A comparative study of limit diagram of ultrasonic-assisted and conventional hot incremental forming of Ti-6AL-4V alloy

Abstract

Electric hot incremental forming (EHIF) technique is a novel sheet metal forming method for low-formability materials like Mg and Ti-6Al-4V alloys. There are some defects in EHIF including low surface quality, unexpected sheet tear, and oxidation of the fabricated workpieces. These defects limit its widespread use. In this article, longitudinal ultrasonic vibrations of forming tools are used for Ti-6Al-4V sheets in the EHIF process. This technique led to a significant reduction of friction coefficient and improvement of workpieces’ surface quality. Also, a combination of mechanical vibrations and heat reduced the phase transformation temperature of α phase (HCP structure) to the more formable β phase (BBC structure) at 600 °C. It improved Ti-6Al-4V sheets’ formability. In this study, various tensile and compressive strains were created by manufacturing different geometries such as cone, frustum, torispherical, and five-lobe.
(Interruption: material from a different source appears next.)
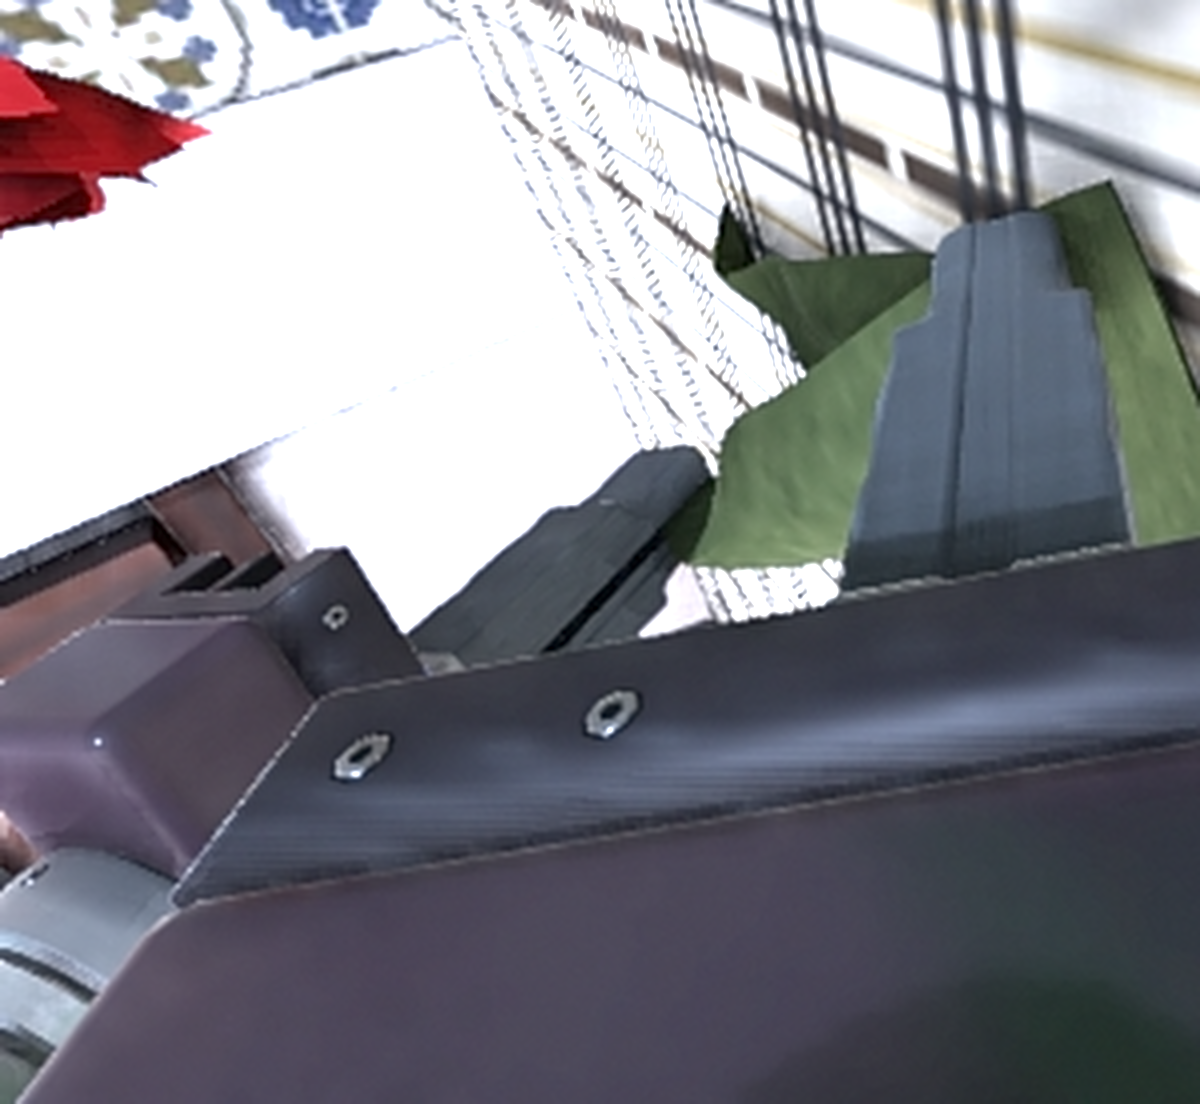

These strains are used to compare the forming limit diagram of the ultrasonic-assisted and conventional hot incremental forming. The design of the experiment and analysis of variance were employed to identify the optimum condition for creating the largest strains. Also, effective parameters were optimized by response surface methodology. Then major and minor strains for both techniques were compared. Achieved strains in all types of geometries for ultrasonic-assisted technique were higher than those achieved by a conventional process.